Damit sich die Verbissschäden an Jungbäumen in Grenzen halten und der Wald gesund gedeihen kann, hat Pfullingen erst kürzlich das Jagdsystem im Stadtwald umgestellt. Auch das ist ein NABU-Kriterium: Die Naturverjüngung des standortangepassten Waldes hat absoluten Vorrang und die Jagd muss sich am Ziel waldverträglicher Wildbestände ausrichten.
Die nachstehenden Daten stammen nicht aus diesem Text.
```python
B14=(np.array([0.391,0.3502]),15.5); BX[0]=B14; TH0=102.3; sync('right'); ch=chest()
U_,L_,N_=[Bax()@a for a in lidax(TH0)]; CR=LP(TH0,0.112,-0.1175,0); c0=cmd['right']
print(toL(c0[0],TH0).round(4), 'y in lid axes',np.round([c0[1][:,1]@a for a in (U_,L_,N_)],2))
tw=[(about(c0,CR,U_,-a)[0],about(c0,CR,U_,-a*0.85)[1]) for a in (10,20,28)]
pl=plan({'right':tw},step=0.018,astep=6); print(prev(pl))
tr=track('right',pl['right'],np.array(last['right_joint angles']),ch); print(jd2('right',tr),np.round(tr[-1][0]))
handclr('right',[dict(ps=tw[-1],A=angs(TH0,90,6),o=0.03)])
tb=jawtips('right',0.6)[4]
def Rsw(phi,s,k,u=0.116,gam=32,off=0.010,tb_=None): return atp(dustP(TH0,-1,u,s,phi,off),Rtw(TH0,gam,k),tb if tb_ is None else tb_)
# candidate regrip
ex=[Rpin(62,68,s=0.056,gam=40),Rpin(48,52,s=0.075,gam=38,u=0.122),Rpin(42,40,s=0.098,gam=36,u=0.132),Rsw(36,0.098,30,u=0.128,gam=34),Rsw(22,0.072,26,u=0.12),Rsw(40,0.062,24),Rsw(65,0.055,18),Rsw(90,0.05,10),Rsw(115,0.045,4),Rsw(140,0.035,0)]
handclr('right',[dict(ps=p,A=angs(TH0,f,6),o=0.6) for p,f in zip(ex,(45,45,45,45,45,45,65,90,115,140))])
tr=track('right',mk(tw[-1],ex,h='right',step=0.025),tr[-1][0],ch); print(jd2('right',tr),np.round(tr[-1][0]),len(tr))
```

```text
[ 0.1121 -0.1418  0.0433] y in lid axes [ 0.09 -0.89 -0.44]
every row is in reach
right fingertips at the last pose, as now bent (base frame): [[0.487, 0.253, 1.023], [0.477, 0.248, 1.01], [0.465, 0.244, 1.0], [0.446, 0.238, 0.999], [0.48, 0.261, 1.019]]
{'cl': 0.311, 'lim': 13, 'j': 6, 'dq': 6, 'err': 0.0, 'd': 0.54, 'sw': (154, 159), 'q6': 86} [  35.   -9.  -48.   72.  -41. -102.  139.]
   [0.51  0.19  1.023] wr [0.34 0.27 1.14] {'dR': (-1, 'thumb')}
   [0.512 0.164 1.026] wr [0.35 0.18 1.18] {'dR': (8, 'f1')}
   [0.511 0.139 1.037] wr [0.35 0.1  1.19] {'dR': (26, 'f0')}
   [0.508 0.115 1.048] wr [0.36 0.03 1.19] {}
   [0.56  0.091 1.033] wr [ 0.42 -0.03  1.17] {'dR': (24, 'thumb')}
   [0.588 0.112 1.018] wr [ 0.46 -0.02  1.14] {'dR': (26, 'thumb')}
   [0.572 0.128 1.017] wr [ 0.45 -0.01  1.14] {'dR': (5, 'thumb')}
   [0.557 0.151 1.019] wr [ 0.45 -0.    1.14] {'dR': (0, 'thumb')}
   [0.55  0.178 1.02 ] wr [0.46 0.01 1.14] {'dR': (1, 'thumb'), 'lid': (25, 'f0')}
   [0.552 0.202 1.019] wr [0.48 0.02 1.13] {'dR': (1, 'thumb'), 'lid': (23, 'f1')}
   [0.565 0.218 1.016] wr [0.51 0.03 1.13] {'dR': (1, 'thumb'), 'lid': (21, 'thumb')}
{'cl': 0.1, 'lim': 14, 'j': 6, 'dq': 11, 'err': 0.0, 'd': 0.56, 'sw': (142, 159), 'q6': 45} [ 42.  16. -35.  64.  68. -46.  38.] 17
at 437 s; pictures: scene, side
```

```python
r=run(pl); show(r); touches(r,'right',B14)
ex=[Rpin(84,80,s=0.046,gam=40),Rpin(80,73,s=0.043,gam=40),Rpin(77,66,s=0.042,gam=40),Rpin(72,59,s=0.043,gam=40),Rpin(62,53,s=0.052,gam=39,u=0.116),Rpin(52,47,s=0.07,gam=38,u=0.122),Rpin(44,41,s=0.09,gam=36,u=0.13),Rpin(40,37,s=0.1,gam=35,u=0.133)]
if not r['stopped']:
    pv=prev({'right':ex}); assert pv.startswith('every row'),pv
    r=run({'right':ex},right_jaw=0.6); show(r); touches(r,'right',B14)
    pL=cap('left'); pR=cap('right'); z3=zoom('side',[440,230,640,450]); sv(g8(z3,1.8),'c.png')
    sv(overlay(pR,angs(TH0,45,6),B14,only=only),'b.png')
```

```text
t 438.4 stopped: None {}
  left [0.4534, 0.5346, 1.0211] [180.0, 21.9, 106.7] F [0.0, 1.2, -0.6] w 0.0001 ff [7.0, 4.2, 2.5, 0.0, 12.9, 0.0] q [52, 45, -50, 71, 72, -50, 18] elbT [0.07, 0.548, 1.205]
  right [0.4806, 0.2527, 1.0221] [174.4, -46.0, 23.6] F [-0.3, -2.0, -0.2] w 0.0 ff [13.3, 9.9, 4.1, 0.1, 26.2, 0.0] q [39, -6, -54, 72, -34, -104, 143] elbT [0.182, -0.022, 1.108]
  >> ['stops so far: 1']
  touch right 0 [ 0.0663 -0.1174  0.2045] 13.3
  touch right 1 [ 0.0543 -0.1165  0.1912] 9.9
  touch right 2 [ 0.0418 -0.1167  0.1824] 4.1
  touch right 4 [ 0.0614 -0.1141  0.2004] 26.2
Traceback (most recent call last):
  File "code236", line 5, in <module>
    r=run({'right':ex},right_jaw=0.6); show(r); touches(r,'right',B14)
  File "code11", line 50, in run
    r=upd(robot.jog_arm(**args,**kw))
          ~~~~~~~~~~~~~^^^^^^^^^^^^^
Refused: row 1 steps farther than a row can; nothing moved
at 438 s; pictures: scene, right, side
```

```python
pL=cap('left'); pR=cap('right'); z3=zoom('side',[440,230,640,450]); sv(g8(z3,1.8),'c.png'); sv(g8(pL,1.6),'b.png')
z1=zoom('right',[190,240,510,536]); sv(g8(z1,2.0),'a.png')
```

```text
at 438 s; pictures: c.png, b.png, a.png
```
Durch die Einführung des Regiejagdmodells und die Abschaffung von Jagdpachtverträgen wurde im letzten Jahr deutlich mehr Wild geschossen als zuvor. Die zunächst umstrittene Änderung des Jagdsystems war auch deshalb notwendig, weil der Stadt aufgrund von zu hohem Wildverbiss der Entzug des FSC-Siegels drohte. Dieses wiederum hätte gravierende wirtschaftliche Einbußen bei der Vermarktung des Holzes zur Folge. Die ersten begleitenden Erhebungen durch die Hochschule für Forstwirtschaft in Rottenburg liegen inzwischen vor und zeigen positive Tendenzen für die gesunde Verjüngung des Waldes. Für eine zuverlässige Aussage über den Vegetationsstand des Waldes müsse man jedoch die Folge-Inventuren der nächsten Jahre abwarten, betont Revierleiter Mair. Die jüngste Inventur zeige aber einen deutlichen Lichtstreifen am Horizont. „Die Tendenz geht in die richtige Richtung“, freut sich der Förster. Der naturnahe Wald hat also nochmal die Kurve gekriegt und schmückt sich nun verdient für weitere 10 Jahre mit dem NABU-Naturwaldgemeinde-Prädikat.